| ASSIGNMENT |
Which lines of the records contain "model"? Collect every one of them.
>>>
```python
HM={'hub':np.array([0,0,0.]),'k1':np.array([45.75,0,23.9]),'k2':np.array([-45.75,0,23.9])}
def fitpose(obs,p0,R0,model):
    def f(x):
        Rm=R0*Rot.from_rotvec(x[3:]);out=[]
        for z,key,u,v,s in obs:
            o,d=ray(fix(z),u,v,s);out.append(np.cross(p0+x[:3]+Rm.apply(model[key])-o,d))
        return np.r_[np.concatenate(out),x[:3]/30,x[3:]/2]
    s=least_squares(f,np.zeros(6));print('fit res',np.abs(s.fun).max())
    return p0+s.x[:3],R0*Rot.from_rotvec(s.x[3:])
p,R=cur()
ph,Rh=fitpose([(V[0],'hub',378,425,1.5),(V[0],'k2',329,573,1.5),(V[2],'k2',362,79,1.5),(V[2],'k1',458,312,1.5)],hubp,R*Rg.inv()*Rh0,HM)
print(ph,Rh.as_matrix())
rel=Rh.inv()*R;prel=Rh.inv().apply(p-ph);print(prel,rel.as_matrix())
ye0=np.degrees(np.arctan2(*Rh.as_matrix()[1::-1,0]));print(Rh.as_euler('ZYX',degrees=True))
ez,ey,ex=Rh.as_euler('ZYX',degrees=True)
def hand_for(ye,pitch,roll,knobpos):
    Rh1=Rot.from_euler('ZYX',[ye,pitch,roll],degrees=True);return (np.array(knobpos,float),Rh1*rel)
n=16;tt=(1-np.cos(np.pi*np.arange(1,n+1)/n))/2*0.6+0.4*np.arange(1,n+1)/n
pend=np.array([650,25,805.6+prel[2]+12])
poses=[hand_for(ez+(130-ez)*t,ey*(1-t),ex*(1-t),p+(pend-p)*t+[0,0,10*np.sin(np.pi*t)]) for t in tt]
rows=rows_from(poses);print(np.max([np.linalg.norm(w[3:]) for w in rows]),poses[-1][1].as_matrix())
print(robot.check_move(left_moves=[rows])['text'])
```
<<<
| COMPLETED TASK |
def fitpose(obs,p0,R0,model):
            o,d=ray(fix(z),u,v,s);out.append(np.cross(p0+x[:3]+Rm.apply(model[key])-o,d))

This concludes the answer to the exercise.